I find this statement to apply to all facets of my life. Though I have always needed to experience solitude throughout my life and actively sought it out through my plein air painting experiences, I find now that noise and the chaos of crowds is actually painful to me. More and more, I retreat from the din and avoid having to attend parties and gatherings where I can't filter out conversation from noise.


My evening walks are more than for the sake of exercise. They primarily allow me to gather my thoughts... organize my ideas and to look without interruption. In a passage I have always favored from "another wonderful guide book:


"He leadeth me beside still waters... and it restoreth my soul."

It is when I am on these walks that I encounter "signs" (to me at least) of  Allison's renewed presence in my life...  manifest in the simple blessings of Nature and life that we shared together.
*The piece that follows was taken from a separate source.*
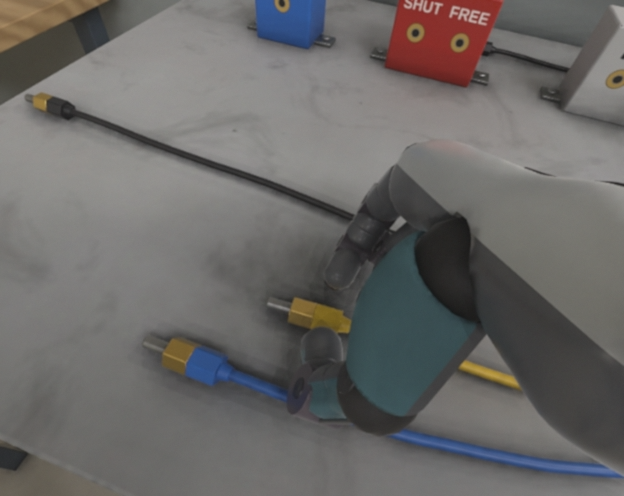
Hand feeding chickadees... netting butterflies... capturing preserve sealers of twinkling August fireflies. All such perceived simple blessings weave us together into a tapestry of complete Peace and Joy.




                 "Peace is joy at rest and joy is peace on its feet." (Reverend Veronica Goines)

This personal perception of my continued connection to Allison might cause many to scoff... equating this to denial at best, or worse... delusion. But no matter the skeptics' views... "She" remains firmly embedded in my consciousness in a fashion that offers Hope in lieu of despair on a daily basis.


I have accepted that her spirit has left its physical vessel. Her presence now exists only in memories we each carry of her. But that spirit and energy which belonged to her alone and defined her continues to manifest itself in ways that only we shared... and understood.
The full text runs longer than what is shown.